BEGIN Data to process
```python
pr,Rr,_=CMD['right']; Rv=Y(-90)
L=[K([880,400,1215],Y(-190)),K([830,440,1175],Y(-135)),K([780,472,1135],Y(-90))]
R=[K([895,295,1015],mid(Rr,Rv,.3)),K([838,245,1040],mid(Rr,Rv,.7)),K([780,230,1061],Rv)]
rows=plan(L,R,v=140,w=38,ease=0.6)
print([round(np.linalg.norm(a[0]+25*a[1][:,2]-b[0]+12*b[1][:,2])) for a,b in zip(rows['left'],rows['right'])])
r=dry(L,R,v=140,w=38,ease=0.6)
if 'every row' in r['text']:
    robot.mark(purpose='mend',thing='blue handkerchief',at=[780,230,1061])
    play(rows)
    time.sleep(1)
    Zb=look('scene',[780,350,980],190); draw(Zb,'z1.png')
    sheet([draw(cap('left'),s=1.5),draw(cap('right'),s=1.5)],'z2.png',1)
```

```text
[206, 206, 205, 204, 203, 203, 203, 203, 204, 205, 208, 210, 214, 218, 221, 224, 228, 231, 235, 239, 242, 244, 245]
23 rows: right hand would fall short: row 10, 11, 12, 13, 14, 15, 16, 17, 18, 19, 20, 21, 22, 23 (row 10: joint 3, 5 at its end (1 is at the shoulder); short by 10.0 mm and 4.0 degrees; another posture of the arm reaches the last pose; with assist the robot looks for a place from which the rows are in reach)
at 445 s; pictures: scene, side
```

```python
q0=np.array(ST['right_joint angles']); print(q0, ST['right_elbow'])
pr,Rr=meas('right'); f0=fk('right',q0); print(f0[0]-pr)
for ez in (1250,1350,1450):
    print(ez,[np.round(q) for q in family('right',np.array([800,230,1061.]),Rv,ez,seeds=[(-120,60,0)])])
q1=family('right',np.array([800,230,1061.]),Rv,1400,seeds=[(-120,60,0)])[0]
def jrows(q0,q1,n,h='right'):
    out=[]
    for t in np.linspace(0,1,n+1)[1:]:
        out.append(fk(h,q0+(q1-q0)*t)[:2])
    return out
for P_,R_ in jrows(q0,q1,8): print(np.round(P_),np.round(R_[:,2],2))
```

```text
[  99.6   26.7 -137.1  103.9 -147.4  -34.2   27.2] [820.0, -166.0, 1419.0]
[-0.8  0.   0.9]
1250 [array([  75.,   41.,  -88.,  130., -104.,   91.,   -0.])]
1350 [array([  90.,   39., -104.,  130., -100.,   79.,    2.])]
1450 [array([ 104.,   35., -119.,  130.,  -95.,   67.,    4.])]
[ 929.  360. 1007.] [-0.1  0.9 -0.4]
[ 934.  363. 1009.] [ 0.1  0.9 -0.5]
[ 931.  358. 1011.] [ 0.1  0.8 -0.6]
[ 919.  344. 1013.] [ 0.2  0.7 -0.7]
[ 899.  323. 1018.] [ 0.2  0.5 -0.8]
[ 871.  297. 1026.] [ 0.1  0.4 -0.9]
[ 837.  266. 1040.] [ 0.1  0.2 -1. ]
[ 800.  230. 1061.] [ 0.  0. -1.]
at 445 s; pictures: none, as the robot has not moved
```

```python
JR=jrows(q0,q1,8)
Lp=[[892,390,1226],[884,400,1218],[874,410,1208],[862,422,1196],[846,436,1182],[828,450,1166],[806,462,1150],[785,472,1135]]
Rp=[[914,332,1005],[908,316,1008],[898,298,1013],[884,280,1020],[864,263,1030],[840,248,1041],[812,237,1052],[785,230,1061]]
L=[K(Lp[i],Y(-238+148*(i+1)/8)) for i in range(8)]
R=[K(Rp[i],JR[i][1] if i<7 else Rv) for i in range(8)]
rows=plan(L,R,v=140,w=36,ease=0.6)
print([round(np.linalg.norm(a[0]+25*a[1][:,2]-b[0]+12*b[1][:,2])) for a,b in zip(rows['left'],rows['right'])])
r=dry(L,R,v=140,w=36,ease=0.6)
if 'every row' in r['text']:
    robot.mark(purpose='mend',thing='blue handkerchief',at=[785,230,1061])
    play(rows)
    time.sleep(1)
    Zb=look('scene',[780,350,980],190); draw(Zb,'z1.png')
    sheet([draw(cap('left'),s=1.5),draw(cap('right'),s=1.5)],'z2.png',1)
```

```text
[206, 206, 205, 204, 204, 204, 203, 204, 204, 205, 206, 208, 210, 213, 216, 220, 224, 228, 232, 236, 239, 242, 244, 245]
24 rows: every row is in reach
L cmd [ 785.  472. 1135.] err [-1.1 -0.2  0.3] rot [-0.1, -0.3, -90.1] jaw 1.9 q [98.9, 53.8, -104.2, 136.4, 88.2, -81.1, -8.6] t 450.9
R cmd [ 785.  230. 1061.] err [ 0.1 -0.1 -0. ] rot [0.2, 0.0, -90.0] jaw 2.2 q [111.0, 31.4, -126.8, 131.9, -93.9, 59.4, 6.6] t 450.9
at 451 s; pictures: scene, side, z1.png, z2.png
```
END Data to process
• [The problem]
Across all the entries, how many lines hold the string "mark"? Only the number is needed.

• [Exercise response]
2